Appeals and subsequent petitions
Nickell continued to maintain her innocence after her trial. An appeal based on jury-tampering and judicial misconduct issues was rejected by the United States Court of Appeals for the Ninth Circuit in August 1989. A second appeal, beginning in 2001 was filed by Nickell's new attorney, Carl Park Colbert, based on evidence obtained by private detectives Al Farr and Paul Ciolino, requesting a new trial on the basis of new evidence having been discovered that the FBI may have withheld documents from the defense. The appeal was denied, though Nickell and her team continue to assert her innocence. She claimed that her daughter Cynthia lied about Nickell's involvement in the case in order to reap the $300,000 of reward money being offered. Cynthia Hamilton eventually collected $250,000 of that money. Nickell also alleges, among other things, that the evidence actually points to another person as the killer, and that the testimony about various smaller details in the case, such as the store owner who testified about her having purchased Algae Destroyer, was influenced by promises of payment.
FDA regulations
After the 1982 Tylenol murders, new FDA regulations went into effect which made it a federal - rather than just a state or local - crime to tamper with consumer products. Local and state authorities are not, however, prevented from also filing charges in such cases. Under this law, Nickell's crime was prosecutable as a federal product tampering case as well as a state murder case, and she was convicted not of murder, but of product tampering that caused death. The possibility of state charges for the actual murders of Susan Snow and Bruce Nickell continues to exist.
In media
A 2000 made-for-TV film was to be made about the Stella Nickell case, but it was cancelled shortly before production began based on strong objections from advertisers, including Johnson & Johnson, owner of the Tylenol brand of painkillers, which had featured in the Chicago Tylenol murders, a prior product-tampering case. The film was to have aired on USA Network, directed by Jeff Reiner and starring Katey Sagal.

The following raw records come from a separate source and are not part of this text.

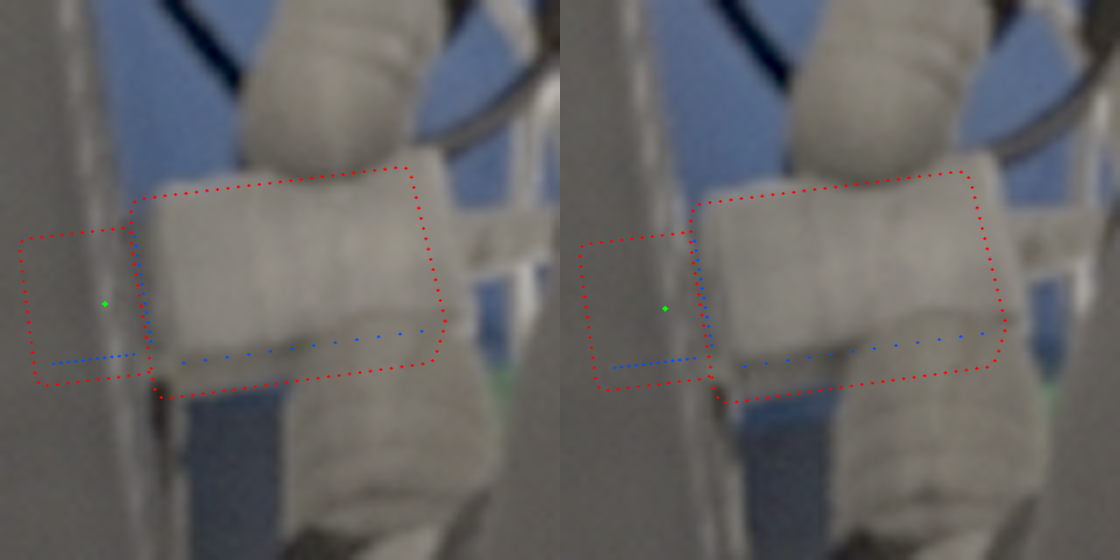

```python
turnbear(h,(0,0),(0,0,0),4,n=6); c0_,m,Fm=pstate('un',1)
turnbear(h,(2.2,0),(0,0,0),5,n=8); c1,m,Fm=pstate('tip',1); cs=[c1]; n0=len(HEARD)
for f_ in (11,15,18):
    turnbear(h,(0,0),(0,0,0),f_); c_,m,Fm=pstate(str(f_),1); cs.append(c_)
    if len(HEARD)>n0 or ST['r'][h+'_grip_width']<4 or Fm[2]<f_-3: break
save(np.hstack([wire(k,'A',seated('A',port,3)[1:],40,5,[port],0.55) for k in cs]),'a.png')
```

Seattle author Gregg Olsen wrote about the Nickell case in his book, Bitter Almonds: The True Story of Mothers, Daughters and the Seattle Cyanide Murders. The case was also featured on episodes of Autopsy, Forensic Files, The New Detectives, and Snapped, as well as two episodes of Deadly Women.
Nickell's murders are discussed in the Jodi Picoult novel House Rules.
Notes
References
Bibliography
- Olsen, Gregg (2002). Bitter Almonds: The True Story of Mothers, Daughters and the Seattle Cyanide Murders. Macmillan. ISBN 0312982003.